The 18O/16O ratio of leaf water is a useful signal in several contexts. It affects the oxygen isotopic composition of atmospheric carbon dioxide, thereby giving rise to the possibility of assessing terrestrial gross primary productivity (Farquhar et al. 1993; Ciais et al. 1997). It determines the isotopic ratio of oxygen released by plants from the splitting of water by photosystem II (Guy et al. 1987), thereby contributing to the Dole effect, an indicator of the balance between terrestrial and marine net productivity on millennial time scales (Bender, Sowers & Labeyrie 1994). It reflects genetic differences in stomatal conductance and these are recorded in the oxygen isotope composition of plant organic matter, and these in turn have correlated with progress in wheat yields (Barbour et al. 2000a).

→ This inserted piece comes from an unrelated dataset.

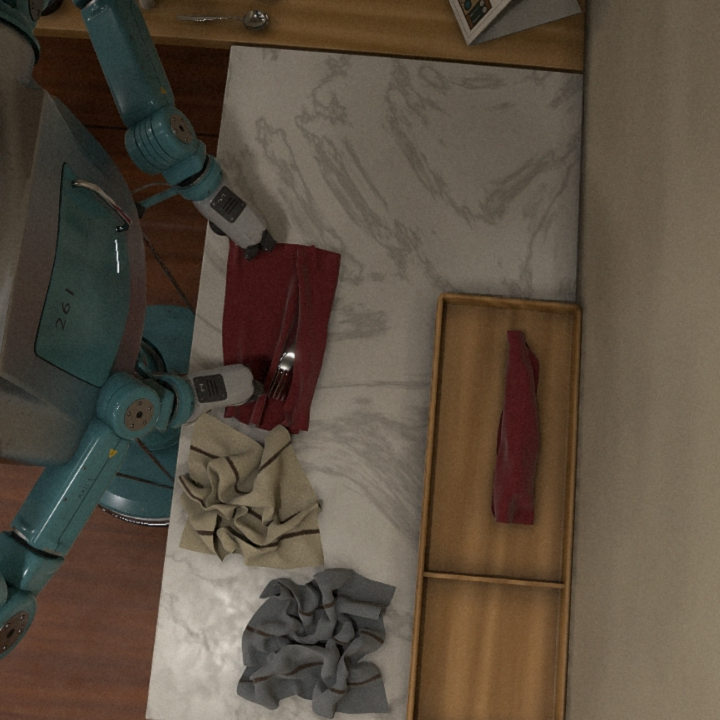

Such applications of the leaf water signal vary subtly in what part of the leaf water they record. The imprint on CO2 depends on the compartment where carbonic anhydrase is active, most probably the chloroplast stroma for C3 plants, but the mesophyll cells for C4 plants (Reed & Graham 1981). That on O2 depends on water in the chloroplast thylakoid. The imprint on organic matter depends on the isotopic composition of water in the chloroplast stroma, and in the cytosol and at the sites where sugars are converted to cellulose and other materials.

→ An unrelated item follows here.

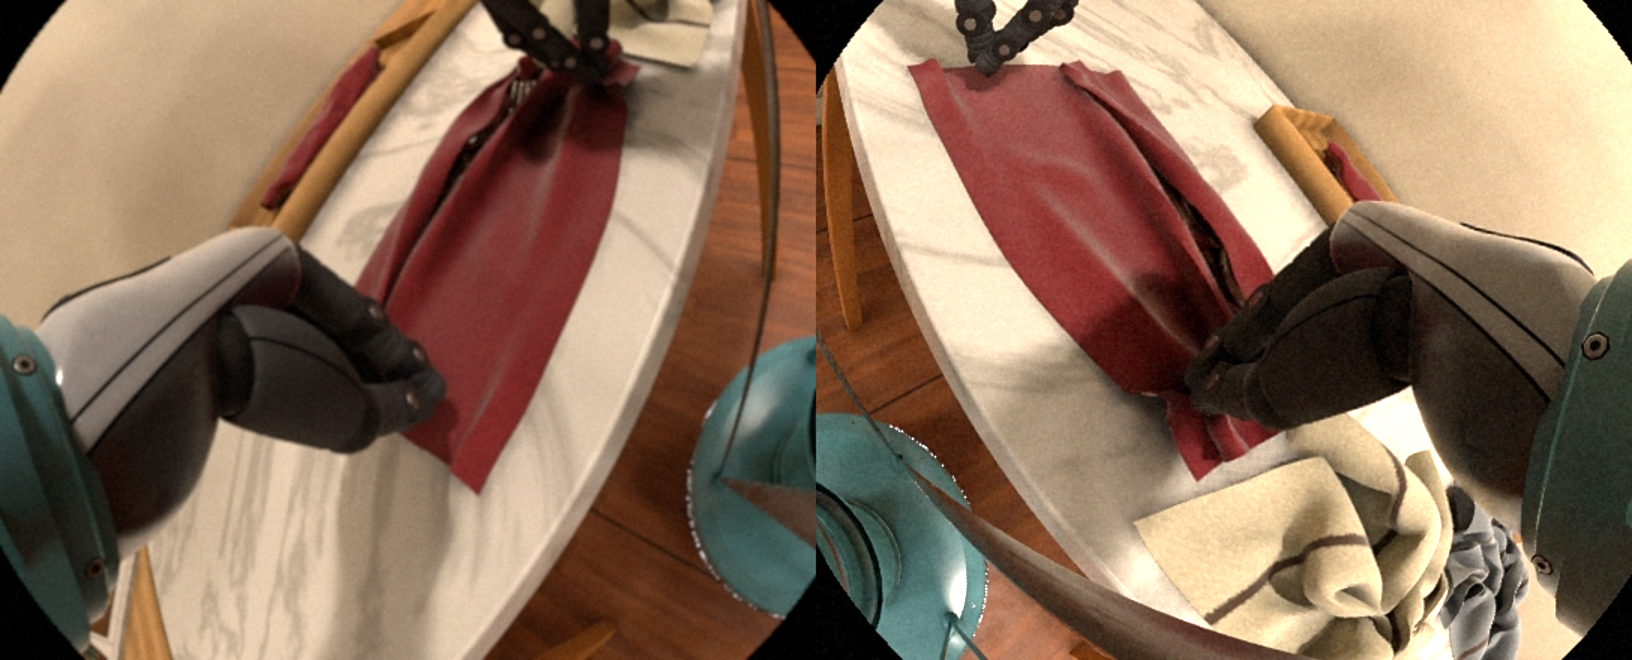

It follows that a clear understanding of the spatial variation in 18O enrichment of leaf water is needed to inform the above applications (Yakir 1998). To that end we distinguish variation within the plane of the leaf from the gradients that must exist over the small distances between veins and the sites of evaporation. In the model finally developed here we simplify the leaf to a longitudinal structure, grass-like but rather simplified. It allows the isotopic composition of the water to vary on a large scale longitudinally, with radial variation on a small spatial scale caused by flow from the ‘longitudinal’ xylem to the evaporation sites. This radial flow is through radial ‘veinlets’ and then through the lamina mesophyll tissue. The model considers an isolated leaf, in which the vapour pressure and the isotopic composition of the ambient air are uniform, rather like the air in a well-mixed gas exchange cuvette.
Gan et al. (2002) considered contemporary models of leaf water in the light of their measurements in cotton leaves. They concluded that a composite model was needed that took account of: (a) the two-pools represented by veins and mesophyll (Allison, Gat & Leaney 1985), modified to include ground tissue in the vein ribs; (b) the competing effects of advection from the veins and diffusion from the sites of evaporation (Farquhar & Lloyd 1993); and (c) the progressive enrichment along a line of evaporating cells. With regard to (c), Yakir (1992) suggested the use of the string-of-lakes model of Gat & Bowser (1991) and this has been applied by Helliker & Ehleringer (2000).